Entsprechend hoch fallen die Cäsium-137-Werte bei wild wachsenden Pilzen aus, insbesondere in Süddeutschland: Mehr als 1000 Bq Cäsium-137 pro Kilogramm wurden dort in Maronenröhrlingen und Sammelstoppelpilzen gemessen, Steinpilze und Pfifferlinge enthielten mehr als 100 Bq. Belastet ist auch Wildbret: Hirschfleisch enthielt maximal 102 Bq, Rehfleisch 212 Bq.

Mit Abstand am stärksten strahlten Wildschweine aus dem Bayerischen Wald. Ihr Fleisch enthielt 2008 bis zu 5106 Bq pro Kilogramm. Der Grund: Sie ernähren sich bevorzugt von stark kontaminierten Hirschtrüffeln. Doch auch hier, so die Forscher, bestehe keine gesundheitliche Gefahr.
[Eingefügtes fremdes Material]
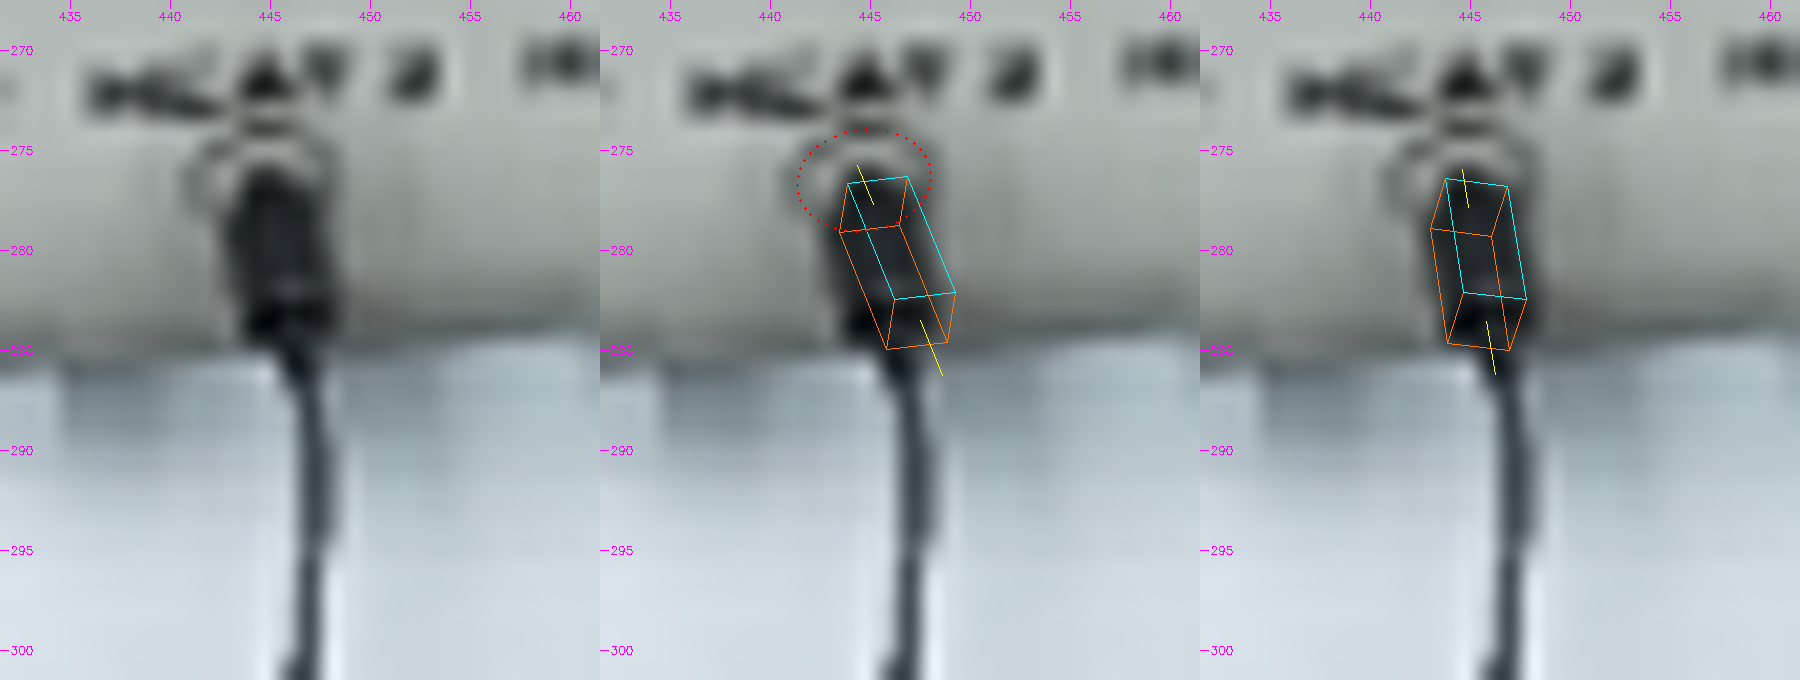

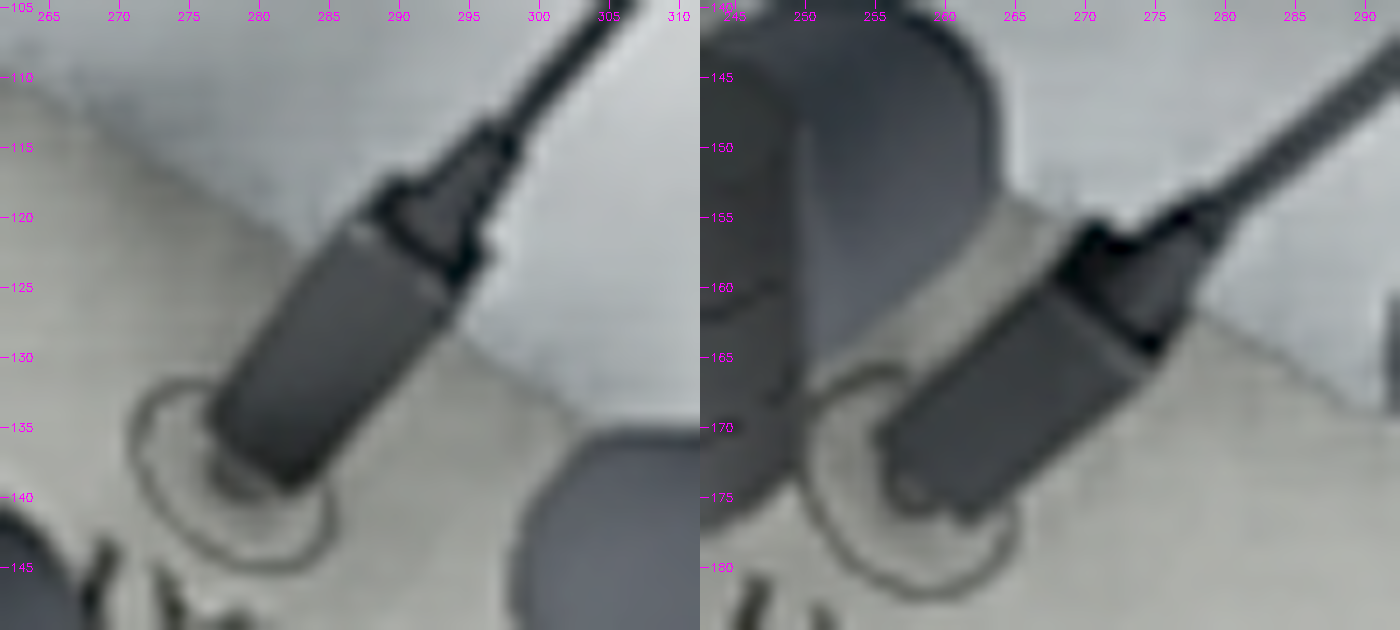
Eine Mahlzeit mit 160 Gramm Wildschweinfleisch aus der am stärksten kontaminierten Probe entspreche der Belastung durch Höhenstrahlung auf einem Flug von Frankfurt nach Gran Canaria.

Weil aber auch geringe Dosen radioaktiver Strahlung unter Umständen das Erbgut schädigen können, ist dennoch Zurückhaltung geboten: Das Bundesamt für Strahlenschutz rät, zumindest auf den Genuss selbst erlegten Wildes und selbst gesammelter Pilze zu verzichten. Wild und Pilze aus dem Handel sollten unbedenklich sein, weil es einen Grenzwert für Cäsium-137 gibt.